Another stipulation made before the learned Single Judge by the learned counsel for the appellants also deserves to be noted viz. that the appellants are not asking for possession of the land in question as the possession is with the Housing Board and construction has been completed, but the appellants pray for some compensation for the land in question. In the facts of the case such a claim cannot be considered at this stage in present proceedings. 18. Even otherwise, the contentions raised by present appellants pale into insignificance at this stage, particularly when we have concluded that the subject appeal before the ULC tribunal by the appellants (appeal No.54 of 1998) was not maintainable in view of delay as well as for the reason that the appeal in question was another appeal against the very same order (against which the earlier appeal was filed by the declarant and was rejected). 19. As a result of the aforesaid discussions and in light of the conclusions that we have arrived at, we do not find any error or infirmity in the judgment of the learned Single Judge.

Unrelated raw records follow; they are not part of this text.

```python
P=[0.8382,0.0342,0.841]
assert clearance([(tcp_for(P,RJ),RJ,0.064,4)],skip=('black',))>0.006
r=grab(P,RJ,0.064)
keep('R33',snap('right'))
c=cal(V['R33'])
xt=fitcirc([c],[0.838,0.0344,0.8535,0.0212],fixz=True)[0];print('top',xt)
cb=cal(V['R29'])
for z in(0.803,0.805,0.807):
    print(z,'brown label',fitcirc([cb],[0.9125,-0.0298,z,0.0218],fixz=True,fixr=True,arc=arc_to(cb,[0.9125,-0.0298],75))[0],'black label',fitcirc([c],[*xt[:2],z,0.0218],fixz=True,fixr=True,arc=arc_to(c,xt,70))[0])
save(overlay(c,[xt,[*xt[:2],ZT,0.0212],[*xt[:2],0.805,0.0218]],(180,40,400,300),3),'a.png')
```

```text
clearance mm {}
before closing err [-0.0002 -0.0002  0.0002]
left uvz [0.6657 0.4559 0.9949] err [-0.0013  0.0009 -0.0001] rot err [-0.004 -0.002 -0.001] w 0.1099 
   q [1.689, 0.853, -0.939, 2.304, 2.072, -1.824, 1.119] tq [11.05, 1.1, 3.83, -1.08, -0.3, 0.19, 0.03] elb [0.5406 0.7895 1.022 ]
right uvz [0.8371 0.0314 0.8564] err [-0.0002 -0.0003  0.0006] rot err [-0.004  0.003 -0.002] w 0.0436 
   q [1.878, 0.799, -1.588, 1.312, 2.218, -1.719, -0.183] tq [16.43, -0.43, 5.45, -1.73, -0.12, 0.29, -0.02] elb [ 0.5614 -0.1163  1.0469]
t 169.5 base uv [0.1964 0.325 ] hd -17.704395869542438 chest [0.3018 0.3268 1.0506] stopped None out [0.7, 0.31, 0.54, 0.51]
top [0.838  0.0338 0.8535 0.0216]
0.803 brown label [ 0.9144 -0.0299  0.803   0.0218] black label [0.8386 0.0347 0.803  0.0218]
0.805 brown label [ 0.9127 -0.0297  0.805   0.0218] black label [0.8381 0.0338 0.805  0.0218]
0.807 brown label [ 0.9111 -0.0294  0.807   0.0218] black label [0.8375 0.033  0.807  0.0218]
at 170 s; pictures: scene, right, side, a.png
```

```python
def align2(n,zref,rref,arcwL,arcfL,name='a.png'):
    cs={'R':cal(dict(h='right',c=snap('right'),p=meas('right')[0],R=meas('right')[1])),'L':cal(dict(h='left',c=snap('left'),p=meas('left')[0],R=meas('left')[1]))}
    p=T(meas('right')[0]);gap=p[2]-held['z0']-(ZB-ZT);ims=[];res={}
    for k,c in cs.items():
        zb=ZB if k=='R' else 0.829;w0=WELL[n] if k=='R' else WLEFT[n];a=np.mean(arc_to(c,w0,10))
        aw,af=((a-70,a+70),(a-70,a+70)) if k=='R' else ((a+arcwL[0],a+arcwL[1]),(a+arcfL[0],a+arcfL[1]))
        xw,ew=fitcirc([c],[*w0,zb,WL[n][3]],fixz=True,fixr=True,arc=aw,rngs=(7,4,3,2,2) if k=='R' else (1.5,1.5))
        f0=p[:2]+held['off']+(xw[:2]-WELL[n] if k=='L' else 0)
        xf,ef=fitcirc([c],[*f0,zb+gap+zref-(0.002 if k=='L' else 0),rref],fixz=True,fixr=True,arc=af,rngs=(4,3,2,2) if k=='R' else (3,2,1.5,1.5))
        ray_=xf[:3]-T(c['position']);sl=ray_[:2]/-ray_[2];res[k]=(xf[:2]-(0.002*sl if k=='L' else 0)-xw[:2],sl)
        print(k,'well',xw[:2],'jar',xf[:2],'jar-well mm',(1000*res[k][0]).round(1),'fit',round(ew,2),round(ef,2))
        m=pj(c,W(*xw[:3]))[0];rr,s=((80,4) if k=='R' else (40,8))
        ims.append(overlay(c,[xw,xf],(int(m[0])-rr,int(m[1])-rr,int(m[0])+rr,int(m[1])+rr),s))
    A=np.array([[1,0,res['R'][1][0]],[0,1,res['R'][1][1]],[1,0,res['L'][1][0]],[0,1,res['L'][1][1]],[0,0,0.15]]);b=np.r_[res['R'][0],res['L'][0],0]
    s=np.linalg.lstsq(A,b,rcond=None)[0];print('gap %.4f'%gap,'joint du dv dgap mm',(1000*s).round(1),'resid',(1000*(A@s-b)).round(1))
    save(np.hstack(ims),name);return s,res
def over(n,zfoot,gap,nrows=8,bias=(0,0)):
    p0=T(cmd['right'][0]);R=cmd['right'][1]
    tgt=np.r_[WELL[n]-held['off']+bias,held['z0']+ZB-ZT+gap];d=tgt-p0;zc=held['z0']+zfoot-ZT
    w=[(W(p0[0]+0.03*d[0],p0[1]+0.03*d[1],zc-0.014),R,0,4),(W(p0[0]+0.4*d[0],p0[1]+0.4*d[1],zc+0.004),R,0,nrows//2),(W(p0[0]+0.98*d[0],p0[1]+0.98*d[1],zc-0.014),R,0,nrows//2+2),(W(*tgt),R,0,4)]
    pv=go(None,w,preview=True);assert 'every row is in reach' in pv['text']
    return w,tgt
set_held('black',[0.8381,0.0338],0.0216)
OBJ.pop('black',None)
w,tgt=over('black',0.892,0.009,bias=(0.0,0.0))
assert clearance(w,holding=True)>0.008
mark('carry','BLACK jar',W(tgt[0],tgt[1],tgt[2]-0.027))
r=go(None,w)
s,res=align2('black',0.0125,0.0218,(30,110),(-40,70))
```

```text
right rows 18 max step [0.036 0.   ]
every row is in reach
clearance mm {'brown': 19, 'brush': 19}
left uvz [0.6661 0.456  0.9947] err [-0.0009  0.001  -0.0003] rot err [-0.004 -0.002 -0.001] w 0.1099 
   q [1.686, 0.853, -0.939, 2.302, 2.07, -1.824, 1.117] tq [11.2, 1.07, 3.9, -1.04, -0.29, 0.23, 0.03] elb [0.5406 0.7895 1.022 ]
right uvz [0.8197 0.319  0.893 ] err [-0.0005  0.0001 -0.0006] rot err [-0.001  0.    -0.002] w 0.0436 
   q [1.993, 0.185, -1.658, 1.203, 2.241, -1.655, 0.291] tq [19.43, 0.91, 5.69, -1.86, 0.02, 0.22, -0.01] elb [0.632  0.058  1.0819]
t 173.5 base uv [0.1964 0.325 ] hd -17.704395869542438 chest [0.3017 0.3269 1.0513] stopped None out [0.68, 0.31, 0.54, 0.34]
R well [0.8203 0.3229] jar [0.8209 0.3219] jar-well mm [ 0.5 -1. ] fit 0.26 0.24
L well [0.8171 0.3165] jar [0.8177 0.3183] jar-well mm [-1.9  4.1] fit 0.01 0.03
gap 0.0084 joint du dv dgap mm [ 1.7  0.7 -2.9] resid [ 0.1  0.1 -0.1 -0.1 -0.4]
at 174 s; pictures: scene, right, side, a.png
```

The learned counsel has failed to make out any convincing and strong ground, which could persuade us to take a different view or to hold that the judgment suffers from any error or infirmity. The appeals, therefore, fail and deserve to be rejected. Hence, we order accordingly. The appeals are, accordingly, rejected. The order impugned is not disturbed. No costs. In view of the disposal of main appeals, the Civil Applications also stand disposed of.